A entrada de server-map está correta. A rota está correta. A entrada ARP está correta. E o mapeamento ainda não funciona — porque exatamente todas essas verificações passarem é o que faz essa falha se esconder da ordem óbvia de solução de problemas. Esta é a cadeia de diagnóstico que vai um nível mais fundo, até o contador do plano de encaminhamento que realmente nomeia o problema.
Por Yuwen Zhang (Atlas), fundador da AtlasCommTech — 13 anos de implantações de redes de operadoras e empresariais · Atualizado em julho de 2026
server-map normal, rota normal, ARP normal — e o cliente na internet ainda não consegue alcançar o servidor mapeado.

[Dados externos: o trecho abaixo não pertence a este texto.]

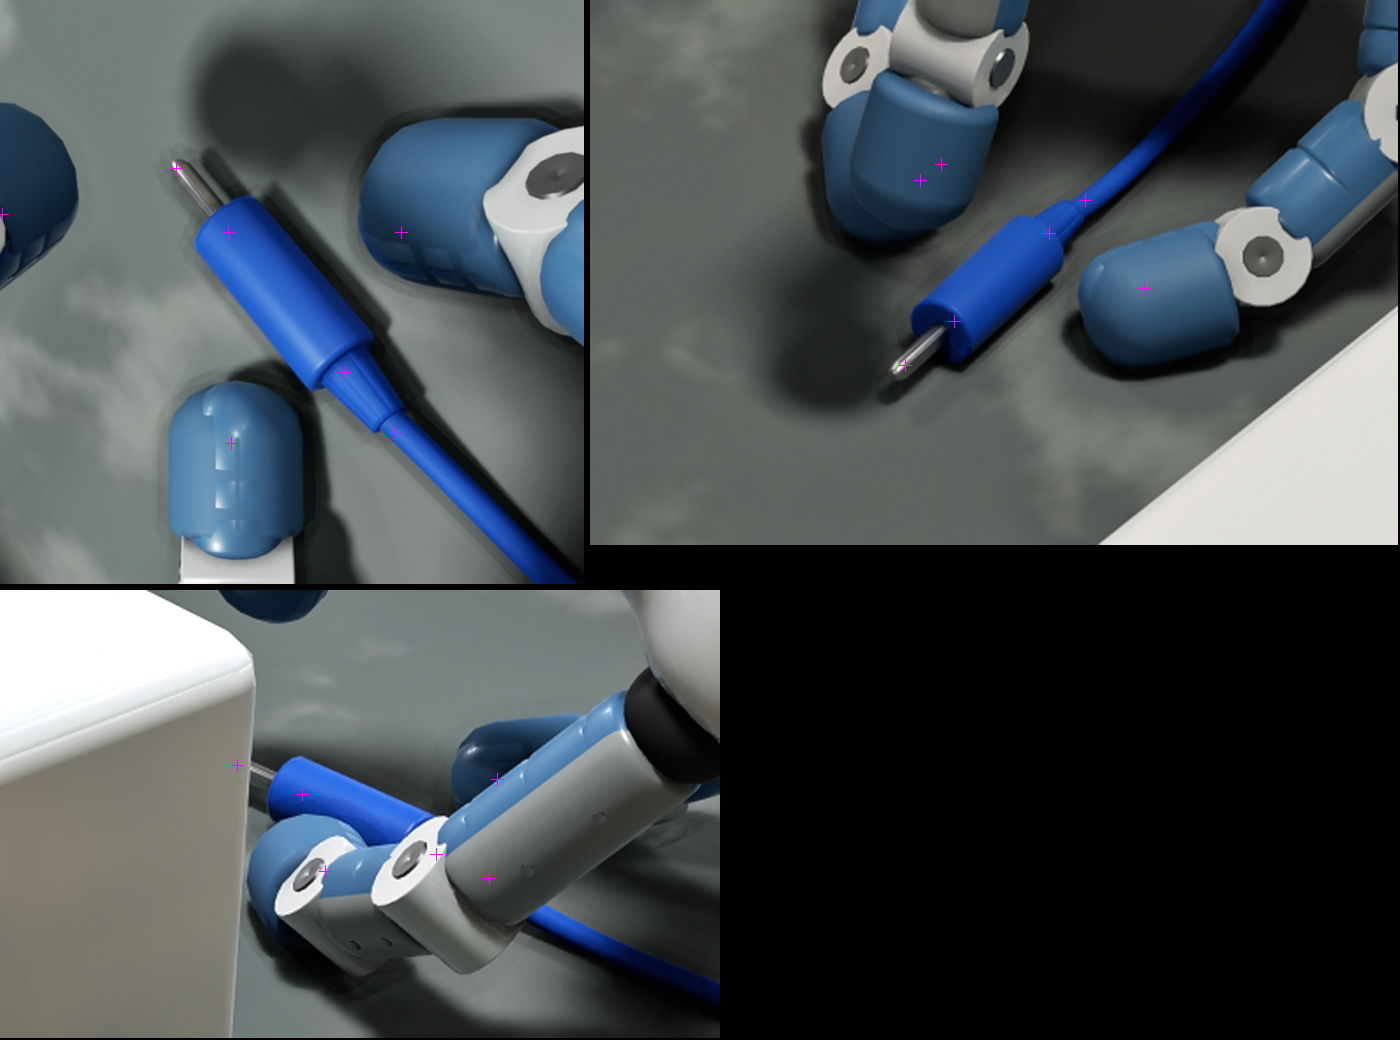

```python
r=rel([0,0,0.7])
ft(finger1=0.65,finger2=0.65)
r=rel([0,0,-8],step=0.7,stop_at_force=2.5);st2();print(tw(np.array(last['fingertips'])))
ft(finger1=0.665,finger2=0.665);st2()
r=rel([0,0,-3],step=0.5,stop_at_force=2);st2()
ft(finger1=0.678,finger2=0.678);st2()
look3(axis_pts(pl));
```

Um mapeamento de NAT Server que simplesmente não funciona é uma das falhas mais desorientadoras em um roteador Huawei AR, precisamente porque as três primeiras coisas que qualquer um verifica — display firewall server-map nat-server, display ip routing-table, display arp — voltam todas limpas. Se você já configurou o NAT Server corretamente (veja nosso guia de configuração do Easy IP para a configuração em si), a falha não está na definição do mapeamento; está em algum lugar do caminho de encaminhamento abaixo dela, e a forma mais rápida de chegar lá é uma verificação da tabela de sessões seguida de um contador de descarte de pacotes do plano de encaminhamento, não outra olhada na configuração de NAT.
A seguir está essa cadeia de diagnóstico em ordem, as causas raiz que ela realmente revela, e respostas de perguntas frequentes de casos de campo sobre os comportamentos do NAT Server que continuam causando confusão.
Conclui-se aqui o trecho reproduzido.